Today we’re going to pull out a record from my own collection – Holland, the 1973 album from the Beach Boys and one of my all-time favorites from the band. By the early 1970s, the days of hit singles (and even hit albums) were behind the Beach Boys, mainly because Brian Wilson’s control of the band had dissipated as he faded into a haze of drugs and mental illness.
The band’s manager (Jack Rieley, who also wrote lyrics for some of the Beach Boys’ music) suggested the group cut an album in Holland in hopes that a change of scenery might help snap Brian back to reality. So in 1972 the Beach Boys, their families and handlers and recording people all flew to Baambrugge, Netherlands, along with truckloads of California recording equipment. After a few false starts and panic attacks, even Brian Wilson got on the plane.

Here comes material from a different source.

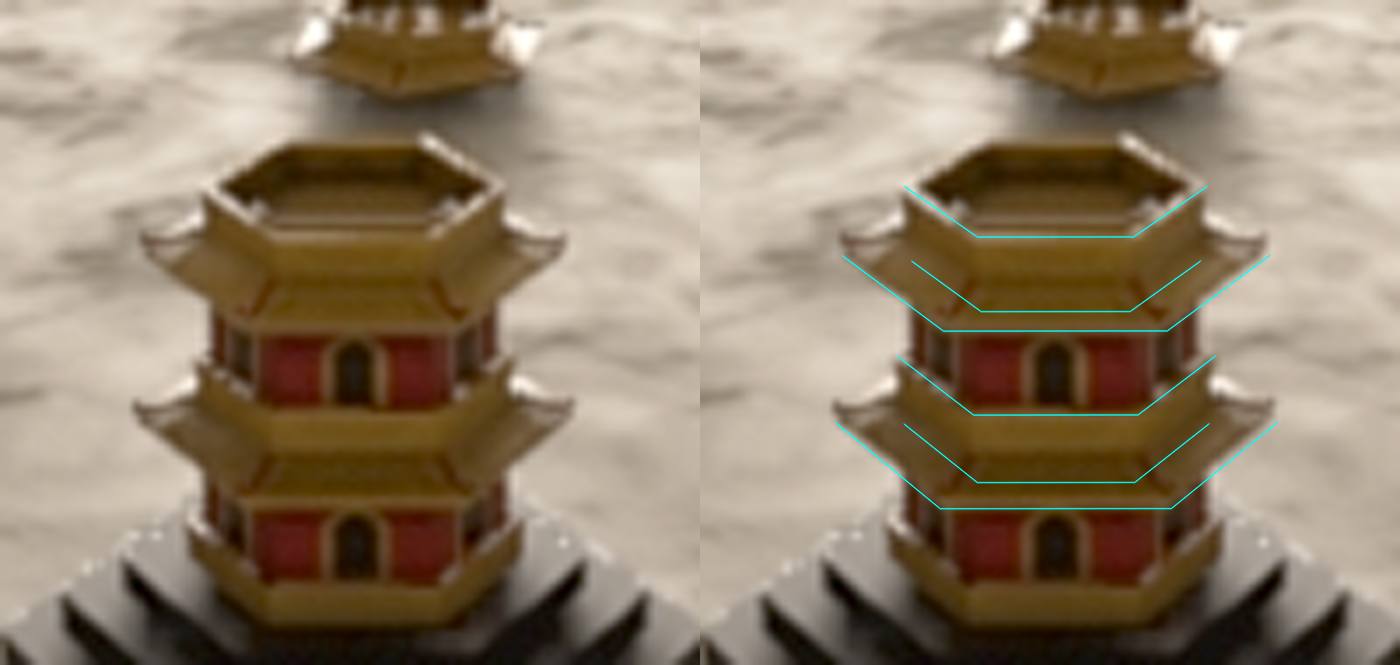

With younger brother Carl Wilson as the ringleader, the rest of the band stepped up to fill in for brother Brian – Dennis Wilson wrote two songs, “Steamboat” and “Only With You” (with lyrics supplied by Rieley and Mike Love, respectively) and Carl wrote “The Trader” (with anti-imperialist lyrics from Rieley). New members Blondie Chaplin and Ricky Fataar, who joined the previous year, chipped in with “Leaving This Town” and “We Got Love.”
All of the songs above are a mixed bag, if you’ve never heard any of them before it might be hard to recognize the Beach Boys’ trademark sound as you know it. They’re pleasant and professional, they’re a little edgy and experimental but honestly whenever Holland comes up those are rarely the songs people talk about.